Precedent for Condemning Cluster Munition Use

Throughout the history of the Convention on Cluster Munitions, states have been motivated by the shared understanding that cluster munitions inflict “unacceptable harm to civilians.”[2] In the 2007 Oslo Declaration, which initiated the process that produced the convention, 46 states recognized “the grave consequences caused by the use of cluster munitions” and pledged to adopt a convention that “effectively addressed the humanitarian problems.”[3] To fulfill their commitment, states adopted a convention that, inter alia, prohibits cluster munition-related activities “under any circumstances” and obligates states parties to promote its norms and discourage future use.[4]

Since the convention entered into force, states parties have repeatedly condemned the use of cluster munitions, underscoring the unacceptability of the weapons and the need to eliminate them. In the Vientiane Declaration, adopted at the First Meeting of States Parties in 2010, states parties proclaimed: “We condemn the use of cluster munitions that causes unacceptable harm to civilian populations and objects, by any actor.”[5] The accompanying Vientiane Action Plan, which “translates the legal obligations of States Parties into concrete actions,”[6] calls on states parties to “discourage in every way possible all use, development, production, stockpiling and transfer of cluster munitions.”[7] The declaration and action plan refer to use “by any actor” and “all” use, respectively, making clear that their condemnation is absolute and without exception.

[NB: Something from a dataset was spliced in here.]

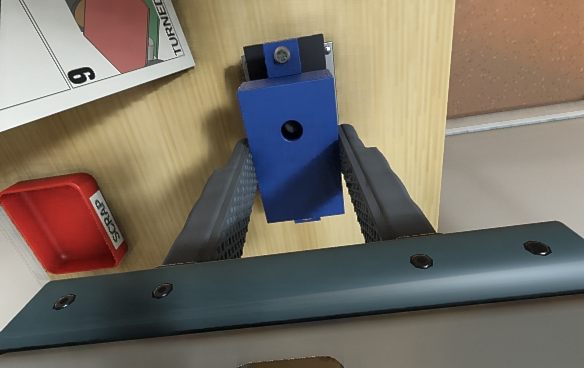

States parties reiterated their condemnation of use “by any actor” in the Beirut Declaration, adopted in 2011 at their second annual meeting. In that declaration, states parties said they “deplore the use of cluster munitions in recent conflicts and, indeed, we condemn the use of cluster munitions, which causes unacceptable harm to civilian populations and objects, by any actor.”[8] The Beirut Declaration adds that “[s]uch acts run counter to the spirit and aim of the Convention and exacerbate the humanitarian problems already caused by prior use of these weapons,” and it calls on “all” those who use cluster munitions to cease immediately.[9] The language again highlights that all use of cluster munitions results in unacceptable civilian harm. It also makes clear that use contravenes the object and purpose (or “spirit and aim”) of the convention.

At the convention’s First Review Conference in 2015, states parties issued a clear and pointed condemnation of the use of cluster munitions. Paragraph 6 of the Dubrovnik Declaration states:

We condemn any use of cluster munitions by any actor. Such acts run counter to the spirit, aim and letter of the Convention and exacerbate the humanitarian problem already caused by the prior use of these weapons with indiscriminate and inhumane effect.[10]

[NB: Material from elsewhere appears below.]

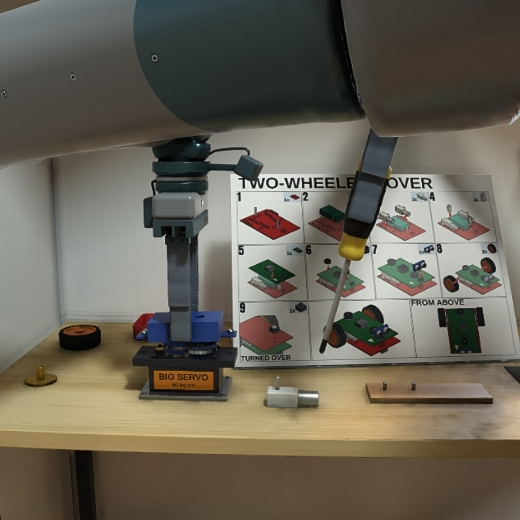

While the “by any actor” language draws heavily on the Beirut Declaration, for the first time, four states parties—Australia, Canada, Lithuania, and the United Kingdom—entered reservations to the inclusion of the condemnation language, contending that the absolute nature of the condemnation provision was incompatible with Article 21 of the convention, which addresses states parties’ relations with states not party.[11] The objections of those states parties are explained and critiqued below.

States parties modified the Dubrovnik Declaration’s condemnation language at their succeeding meetings, but the decision to do so was contentious. The final report of the Sixth Meeting of States Parties in 2016 reiterated states parties’ pledge “to reinforce the norms established by the Convention” in order to “work for a world without cluster munitions.”[12] Bowing to pressure from the states that issued reservations in Dubrovnik, however, the final reports from the Sixth to Ninth Meetings of States Parties read: “We condemn any use of cluster munitions by any actor, in conformity with Article 21.”[13] In their national statements, many countries objected to the inclusion of the reference to Article 21 and stood by the Dubrovnik Declaration’s absolute formulation, saying that they “strongly” or “unreservedly” condemned any use.[14] Nicaragua and Cuba, for example, insisted on the inclusion of a footnote in the final report of the Sixth Meeting of States Parties that recorded their opposition to the new language.[15] The footnote articulated Nicaragua’s view that the reference to Article 21 “is ambiguous and contravenes the spirit and purpose of the sentence,” and Cuba’s position that the phrase “introduces an element of ambiguity that weakens instead of strengthening the principle[d] position as agreed in the Dubrovnik Declaration.”[16] The final reports of the next three meetings of states parties include identical condemnation language with an accompanying footnote.[17]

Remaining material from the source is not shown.